Comment les placements de produits des influenceurs flirtent-ils parfois avec l’illégalité ?

20 août 2021

Comment les placements de produits des influenceurs flirtent-ils parfois avec l’illégalité ?

En 2020, il est possible de dénombrer plus de 4,60 milliards d’internautes à l’échelle mondiale dont 4,2 sont actifs sur les réseaux sociaux. En France, c’est près de 59 millions d’internautes. Les réseaux sociaux, terrains de jeu de prédilection des influenceurs, pourraient être assimilés à un immense « café du commerce » où la publicité cachée prolifère. Ces derniers ne peuvent se soustraire aux règles prônant une publicité loyale, sincère et responsable.

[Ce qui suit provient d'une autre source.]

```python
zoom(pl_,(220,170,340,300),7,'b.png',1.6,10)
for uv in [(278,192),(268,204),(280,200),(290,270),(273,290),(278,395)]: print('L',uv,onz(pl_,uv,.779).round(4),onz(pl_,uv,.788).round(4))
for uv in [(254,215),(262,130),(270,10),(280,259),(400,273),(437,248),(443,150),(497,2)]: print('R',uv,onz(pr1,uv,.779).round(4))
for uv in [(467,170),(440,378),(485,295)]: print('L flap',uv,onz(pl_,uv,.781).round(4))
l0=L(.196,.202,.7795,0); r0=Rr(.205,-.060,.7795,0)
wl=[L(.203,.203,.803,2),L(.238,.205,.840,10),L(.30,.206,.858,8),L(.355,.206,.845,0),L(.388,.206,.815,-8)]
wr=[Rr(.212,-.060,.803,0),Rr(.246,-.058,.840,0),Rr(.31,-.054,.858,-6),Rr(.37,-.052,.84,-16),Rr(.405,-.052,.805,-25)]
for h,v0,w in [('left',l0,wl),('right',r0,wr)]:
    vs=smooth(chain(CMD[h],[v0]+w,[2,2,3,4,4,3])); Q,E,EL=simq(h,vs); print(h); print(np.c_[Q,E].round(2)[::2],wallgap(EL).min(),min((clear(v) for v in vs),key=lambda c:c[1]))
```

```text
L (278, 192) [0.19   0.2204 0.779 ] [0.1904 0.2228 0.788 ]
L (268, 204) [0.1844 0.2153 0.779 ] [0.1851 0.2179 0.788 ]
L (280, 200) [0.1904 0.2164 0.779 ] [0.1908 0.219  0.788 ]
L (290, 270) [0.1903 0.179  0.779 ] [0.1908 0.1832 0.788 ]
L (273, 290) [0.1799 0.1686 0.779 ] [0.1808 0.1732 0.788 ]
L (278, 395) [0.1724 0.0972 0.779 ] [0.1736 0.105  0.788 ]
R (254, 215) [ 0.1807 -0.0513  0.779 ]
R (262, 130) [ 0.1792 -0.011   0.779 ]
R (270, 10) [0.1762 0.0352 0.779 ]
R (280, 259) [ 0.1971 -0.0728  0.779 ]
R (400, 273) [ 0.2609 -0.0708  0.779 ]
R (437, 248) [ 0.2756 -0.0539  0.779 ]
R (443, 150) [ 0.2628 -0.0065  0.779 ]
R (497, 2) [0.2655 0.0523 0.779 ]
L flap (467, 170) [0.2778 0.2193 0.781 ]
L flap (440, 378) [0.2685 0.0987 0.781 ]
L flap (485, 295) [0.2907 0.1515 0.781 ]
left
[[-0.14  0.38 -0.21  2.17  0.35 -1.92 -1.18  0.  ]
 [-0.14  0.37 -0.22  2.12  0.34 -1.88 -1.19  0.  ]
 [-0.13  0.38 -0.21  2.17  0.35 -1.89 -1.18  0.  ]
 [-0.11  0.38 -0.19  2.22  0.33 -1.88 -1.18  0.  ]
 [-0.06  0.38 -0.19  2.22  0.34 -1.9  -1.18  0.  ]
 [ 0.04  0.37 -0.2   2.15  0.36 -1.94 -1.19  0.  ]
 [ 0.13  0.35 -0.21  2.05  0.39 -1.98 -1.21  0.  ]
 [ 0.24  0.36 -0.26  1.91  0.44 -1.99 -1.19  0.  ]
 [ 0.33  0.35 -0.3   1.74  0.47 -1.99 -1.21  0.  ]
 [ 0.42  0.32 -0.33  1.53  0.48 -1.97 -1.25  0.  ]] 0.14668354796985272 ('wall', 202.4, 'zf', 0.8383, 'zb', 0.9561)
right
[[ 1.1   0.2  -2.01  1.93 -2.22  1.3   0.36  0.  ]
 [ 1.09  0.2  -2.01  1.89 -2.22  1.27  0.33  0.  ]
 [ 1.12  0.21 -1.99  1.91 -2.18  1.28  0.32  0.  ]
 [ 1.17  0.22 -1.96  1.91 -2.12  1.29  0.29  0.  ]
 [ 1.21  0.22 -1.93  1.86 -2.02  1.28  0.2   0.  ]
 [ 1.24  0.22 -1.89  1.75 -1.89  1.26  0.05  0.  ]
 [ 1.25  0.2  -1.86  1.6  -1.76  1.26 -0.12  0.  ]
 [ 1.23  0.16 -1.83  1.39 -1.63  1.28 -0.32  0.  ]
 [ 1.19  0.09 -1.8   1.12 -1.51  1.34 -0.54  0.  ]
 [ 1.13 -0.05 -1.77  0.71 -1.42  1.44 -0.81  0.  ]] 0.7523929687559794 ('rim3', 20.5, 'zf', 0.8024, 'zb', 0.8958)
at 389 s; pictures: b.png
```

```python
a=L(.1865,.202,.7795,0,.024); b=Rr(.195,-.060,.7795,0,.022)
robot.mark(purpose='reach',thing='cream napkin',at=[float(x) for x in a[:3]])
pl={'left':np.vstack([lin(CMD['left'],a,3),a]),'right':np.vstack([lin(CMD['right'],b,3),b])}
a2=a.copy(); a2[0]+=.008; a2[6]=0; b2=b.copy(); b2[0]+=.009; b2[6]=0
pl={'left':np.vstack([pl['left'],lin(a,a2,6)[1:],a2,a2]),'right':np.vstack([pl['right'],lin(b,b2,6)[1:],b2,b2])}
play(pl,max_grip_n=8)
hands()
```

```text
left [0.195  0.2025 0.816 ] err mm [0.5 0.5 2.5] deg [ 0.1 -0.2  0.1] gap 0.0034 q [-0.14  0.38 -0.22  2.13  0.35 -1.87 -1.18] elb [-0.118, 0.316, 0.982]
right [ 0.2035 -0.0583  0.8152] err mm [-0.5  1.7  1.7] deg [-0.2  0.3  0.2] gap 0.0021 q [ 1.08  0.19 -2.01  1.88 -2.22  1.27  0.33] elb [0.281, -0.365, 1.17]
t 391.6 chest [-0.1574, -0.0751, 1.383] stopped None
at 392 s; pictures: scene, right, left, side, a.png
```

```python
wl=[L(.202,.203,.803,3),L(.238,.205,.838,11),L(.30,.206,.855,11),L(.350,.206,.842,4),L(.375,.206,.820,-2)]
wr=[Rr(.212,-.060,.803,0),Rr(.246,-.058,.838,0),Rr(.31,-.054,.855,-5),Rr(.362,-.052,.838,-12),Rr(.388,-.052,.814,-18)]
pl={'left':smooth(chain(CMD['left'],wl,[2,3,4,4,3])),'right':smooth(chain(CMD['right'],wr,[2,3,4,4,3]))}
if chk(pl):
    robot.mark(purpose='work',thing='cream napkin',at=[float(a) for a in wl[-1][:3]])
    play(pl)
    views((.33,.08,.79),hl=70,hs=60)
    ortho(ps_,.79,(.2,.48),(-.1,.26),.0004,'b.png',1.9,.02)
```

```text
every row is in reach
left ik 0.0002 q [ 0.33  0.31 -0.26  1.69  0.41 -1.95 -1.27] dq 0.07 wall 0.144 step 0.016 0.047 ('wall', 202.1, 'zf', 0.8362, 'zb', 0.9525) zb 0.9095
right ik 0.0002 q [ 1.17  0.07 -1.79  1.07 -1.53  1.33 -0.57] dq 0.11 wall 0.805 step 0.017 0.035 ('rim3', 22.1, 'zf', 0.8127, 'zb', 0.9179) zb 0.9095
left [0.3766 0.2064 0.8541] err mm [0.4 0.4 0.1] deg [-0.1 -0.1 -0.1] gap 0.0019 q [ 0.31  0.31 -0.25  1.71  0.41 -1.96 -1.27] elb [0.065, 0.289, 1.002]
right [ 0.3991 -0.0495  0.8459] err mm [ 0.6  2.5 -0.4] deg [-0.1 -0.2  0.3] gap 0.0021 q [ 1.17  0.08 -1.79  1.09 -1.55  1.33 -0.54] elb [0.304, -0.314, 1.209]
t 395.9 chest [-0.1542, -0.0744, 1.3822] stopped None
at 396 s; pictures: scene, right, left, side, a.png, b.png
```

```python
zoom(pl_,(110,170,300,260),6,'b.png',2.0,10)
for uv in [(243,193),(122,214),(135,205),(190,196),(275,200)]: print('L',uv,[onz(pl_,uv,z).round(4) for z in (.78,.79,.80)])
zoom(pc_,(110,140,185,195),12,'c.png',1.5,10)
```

Le piège de la pratique commerciale trompeuse

Entre la publicité, les placements de produits et la pratique commerciale trompeuse, il n’y a qu’un pas ! L’influenceur est défini par l’ARPP comme « un individu exprimant un point de vue ou donnant des conseils, dans un domaine spécifique et selon un style ou un traitement qui lui sont propres et que son audience identifie ». 

Comme le précise, l’article 20 de la Loi LCEN :« toute publicité, sous quelque forme que ce soit, accessible par un service de communication au public en ligne, doit pouvoir être clairement identifiée comme telle. Elle doit rendre clairement identifiable la personne physique ou morale pour le compte de laquelle elle est réalisée ». L’ARPP souligne que si une collaboration commerciale avec une marque est bel et bien identifiée, il sera nécessaire de partager cette information avec les internautes. Cette information doit être partagée de manière explicite et spontanée.

L’influence exercée de manière occulte peut tomber sous le coup de dispositions des articles L. 121-4, 11° et L.121-4 21° du Code de la consommation. Sont réputées trompeuses en tant que telles les pratiques qui consistent  : 

  • « un contenu rédactionnel dans les médias pour faire la promotion d’un produit ou d’un service alors que le professionnel a financé celle-ci lui-même, sans l’indiquer clairement dans le contenu ou à l’aide d’images ou de sons clairement identifiables par le consommateur ; » 
  • « de faussement affirmer ou donner l’impression que le professionnel n’agit pas à des fins qui entrent dans le cadre de son activité commerciale, industrielle, artisanale ou libérale, ou se présenter faussement comme un consommateur. »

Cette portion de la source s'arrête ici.